Mike Leinbach, the NASA launch director, said the next try for the launch would be Monday at the earliest.

Technicians will have to crawl into the engine compartment to track a suspected electrical short in a power distribution box.

“We’ll fly no orbiter before it’s time, and today she just wasn’t ready to go,” Leinbach said.

Late on Friday morning, one of the two prime heaters for a fuel line feeding one of Endeavour’s three auxiliary power units failed. At the same time, another heater was acting up.

Leinbach said both main heaters need to be operating for redundancy. The power units provide hydraulic pressure to the main engines at liftoff and to the rudder and speed brake during landing.

The short appears to be in a switchbox or an electrical line leading to it, Leinbach added.

Obama was also supposed to meet Gabrielle Giffords, the mission commander’s wounded wife. Giffords, who is an Arizona congresswoman, is recovering from a gunshot wound to the head, and has been at Cape Canaveral since Wednesday to attend her husband’s launch.

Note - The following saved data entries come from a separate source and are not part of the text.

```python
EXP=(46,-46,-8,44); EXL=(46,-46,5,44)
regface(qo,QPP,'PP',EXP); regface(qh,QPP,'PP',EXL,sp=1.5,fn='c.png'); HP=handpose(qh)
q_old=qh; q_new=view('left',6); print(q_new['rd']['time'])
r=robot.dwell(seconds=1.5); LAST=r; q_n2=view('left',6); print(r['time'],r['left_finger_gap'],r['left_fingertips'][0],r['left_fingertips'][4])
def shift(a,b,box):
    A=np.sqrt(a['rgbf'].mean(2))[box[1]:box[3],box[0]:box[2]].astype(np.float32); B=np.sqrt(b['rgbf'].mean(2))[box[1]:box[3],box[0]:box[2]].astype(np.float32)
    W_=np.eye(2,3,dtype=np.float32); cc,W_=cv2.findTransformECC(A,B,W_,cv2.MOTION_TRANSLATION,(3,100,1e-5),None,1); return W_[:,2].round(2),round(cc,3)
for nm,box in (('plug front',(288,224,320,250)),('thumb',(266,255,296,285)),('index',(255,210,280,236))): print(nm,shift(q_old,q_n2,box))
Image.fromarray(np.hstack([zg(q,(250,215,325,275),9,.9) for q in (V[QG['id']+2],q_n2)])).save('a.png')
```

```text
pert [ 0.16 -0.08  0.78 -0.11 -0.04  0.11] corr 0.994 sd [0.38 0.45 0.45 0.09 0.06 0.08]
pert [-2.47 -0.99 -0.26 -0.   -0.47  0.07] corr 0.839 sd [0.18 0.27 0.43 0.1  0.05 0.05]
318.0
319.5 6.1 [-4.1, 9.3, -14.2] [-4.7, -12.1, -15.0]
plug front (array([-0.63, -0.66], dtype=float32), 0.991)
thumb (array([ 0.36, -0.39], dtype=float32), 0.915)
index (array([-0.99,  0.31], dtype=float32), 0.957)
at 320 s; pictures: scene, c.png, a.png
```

Giffords hasn’t been seen publicly since the January 8 assassination attempt, and left her Houston rehabilitation hospital for the first time to travel to Florida. It is not immediately known whether she would stay for another try or return to Houston.

Endeavour’s upcoming mission to the International Space Station is the last in its 19-year history. It will deliver a $2bn physics experiment.

The shuttle, the youngest in the fleet, was built to replace Challenger, destroyed during lift-off in 1986, and made its maiden voyage in 1992.